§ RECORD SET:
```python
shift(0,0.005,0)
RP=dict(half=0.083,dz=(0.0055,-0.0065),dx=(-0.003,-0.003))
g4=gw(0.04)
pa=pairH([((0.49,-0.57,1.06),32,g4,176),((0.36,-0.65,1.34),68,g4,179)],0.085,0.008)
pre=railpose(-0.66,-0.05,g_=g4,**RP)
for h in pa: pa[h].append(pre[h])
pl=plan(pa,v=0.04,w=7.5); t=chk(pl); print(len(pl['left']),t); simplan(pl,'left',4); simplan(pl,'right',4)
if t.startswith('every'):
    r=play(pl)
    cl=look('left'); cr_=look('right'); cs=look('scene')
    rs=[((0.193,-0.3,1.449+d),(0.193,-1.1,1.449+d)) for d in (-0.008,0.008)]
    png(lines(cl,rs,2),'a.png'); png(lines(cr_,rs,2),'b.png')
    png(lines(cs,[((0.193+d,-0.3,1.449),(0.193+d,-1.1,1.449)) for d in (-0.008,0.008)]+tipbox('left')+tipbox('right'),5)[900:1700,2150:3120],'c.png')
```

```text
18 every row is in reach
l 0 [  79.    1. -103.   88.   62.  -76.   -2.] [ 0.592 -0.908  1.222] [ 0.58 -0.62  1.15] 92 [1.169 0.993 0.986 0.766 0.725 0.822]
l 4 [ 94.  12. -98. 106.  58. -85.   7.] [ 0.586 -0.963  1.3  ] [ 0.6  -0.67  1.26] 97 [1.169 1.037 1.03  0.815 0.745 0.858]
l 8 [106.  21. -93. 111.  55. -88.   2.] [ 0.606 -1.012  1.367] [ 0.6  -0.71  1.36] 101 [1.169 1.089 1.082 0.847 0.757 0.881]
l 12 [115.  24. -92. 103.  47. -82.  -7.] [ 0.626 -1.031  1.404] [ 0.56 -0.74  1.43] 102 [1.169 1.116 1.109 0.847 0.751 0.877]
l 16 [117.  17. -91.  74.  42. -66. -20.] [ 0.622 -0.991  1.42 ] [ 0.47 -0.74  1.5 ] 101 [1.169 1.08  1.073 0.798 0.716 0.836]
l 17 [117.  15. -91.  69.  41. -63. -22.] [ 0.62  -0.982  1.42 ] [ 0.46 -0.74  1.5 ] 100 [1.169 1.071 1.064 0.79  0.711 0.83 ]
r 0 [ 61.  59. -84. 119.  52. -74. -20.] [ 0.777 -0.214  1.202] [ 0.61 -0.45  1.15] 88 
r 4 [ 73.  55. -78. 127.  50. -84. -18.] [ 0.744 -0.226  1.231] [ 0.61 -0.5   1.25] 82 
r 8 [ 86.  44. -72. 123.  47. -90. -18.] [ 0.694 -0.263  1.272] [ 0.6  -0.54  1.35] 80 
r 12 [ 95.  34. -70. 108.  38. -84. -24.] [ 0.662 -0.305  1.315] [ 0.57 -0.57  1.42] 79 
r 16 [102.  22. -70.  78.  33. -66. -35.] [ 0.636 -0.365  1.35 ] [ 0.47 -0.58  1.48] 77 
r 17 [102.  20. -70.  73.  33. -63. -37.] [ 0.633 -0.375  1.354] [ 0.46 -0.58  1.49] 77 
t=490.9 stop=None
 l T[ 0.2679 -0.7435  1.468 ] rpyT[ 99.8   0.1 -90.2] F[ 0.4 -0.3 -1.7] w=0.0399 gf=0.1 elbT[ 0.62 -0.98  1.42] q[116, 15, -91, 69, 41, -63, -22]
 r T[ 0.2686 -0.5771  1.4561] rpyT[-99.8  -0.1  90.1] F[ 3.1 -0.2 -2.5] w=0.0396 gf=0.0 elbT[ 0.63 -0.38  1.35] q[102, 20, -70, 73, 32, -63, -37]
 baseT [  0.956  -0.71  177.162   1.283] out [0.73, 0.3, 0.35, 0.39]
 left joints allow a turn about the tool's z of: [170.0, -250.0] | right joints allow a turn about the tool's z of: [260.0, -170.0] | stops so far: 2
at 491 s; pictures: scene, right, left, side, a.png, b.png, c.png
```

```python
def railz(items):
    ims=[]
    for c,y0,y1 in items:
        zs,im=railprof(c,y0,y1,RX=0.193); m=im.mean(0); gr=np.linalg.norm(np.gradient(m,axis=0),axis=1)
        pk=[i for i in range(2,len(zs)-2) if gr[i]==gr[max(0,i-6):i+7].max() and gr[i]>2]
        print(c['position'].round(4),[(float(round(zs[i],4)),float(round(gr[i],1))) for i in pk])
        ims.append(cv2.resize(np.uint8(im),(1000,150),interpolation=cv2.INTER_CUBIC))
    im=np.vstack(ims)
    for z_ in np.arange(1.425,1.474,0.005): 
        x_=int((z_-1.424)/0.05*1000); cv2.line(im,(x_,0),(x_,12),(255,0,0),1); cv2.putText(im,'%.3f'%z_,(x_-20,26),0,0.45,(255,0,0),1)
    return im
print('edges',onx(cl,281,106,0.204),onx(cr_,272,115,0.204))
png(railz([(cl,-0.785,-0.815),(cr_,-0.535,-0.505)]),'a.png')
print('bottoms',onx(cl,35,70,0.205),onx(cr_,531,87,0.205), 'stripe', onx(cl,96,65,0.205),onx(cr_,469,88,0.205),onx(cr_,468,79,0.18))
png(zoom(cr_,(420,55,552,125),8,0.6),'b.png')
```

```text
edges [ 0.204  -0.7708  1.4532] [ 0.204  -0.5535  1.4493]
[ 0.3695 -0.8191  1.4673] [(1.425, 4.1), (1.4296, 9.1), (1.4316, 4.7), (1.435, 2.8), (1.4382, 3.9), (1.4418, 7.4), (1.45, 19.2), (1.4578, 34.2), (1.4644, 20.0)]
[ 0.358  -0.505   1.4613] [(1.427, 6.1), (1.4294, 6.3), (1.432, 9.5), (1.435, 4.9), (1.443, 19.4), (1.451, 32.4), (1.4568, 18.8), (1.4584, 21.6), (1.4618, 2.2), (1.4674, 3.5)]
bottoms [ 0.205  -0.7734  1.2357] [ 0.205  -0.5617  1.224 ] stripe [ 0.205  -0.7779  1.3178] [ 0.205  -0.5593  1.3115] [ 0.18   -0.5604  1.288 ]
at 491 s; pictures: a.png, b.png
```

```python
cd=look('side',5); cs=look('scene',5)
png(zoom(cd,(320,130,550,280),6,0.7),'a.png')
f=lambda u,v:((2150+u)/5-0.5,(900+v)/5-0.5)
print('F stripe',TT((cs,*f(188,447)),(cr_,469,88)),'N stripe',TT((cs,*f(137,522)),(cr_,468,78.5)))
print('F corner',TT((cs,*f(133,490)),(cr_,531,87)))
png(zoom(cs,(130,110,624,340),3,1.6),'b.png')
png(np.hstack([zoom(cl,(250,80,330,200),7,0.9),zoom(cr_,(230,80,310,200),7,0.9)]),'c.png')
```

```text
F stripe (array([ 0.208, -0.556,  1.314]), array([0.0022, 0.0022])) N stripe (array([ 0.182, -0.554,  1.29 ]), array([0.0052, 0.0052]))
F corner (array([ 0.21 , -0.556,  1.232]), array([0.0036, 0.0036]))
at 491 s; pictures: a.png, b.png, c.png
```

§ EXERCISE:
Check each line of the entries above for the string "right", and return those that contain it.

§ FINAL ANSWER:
pl=plan(pa,v=0.04,w=7.5); t=chk(pl); print(len(pl['left']),t); simplan(pl,'left',4); simplan(pl,'right',4)
    cl=look('left'); cr_=look('right'); cs=look('scene')
    png(lines(cs,[((0.193+d,-0.3,1.449),(0.193+d,-1.1,1.449)) for d in (-0.008,0.008)]+tipbox('left')+tipbox('right'),5)[900:1700,2150:3120],'c.png')
 left joints allow a turn about the tool's z of: [170.0, -250.0] | right joints allow a turn about the tool's z of: [260.0, -170.0] | stops so far: 2
at 491 s; pictures: scene, right, left, side, a.png, b.png, c.png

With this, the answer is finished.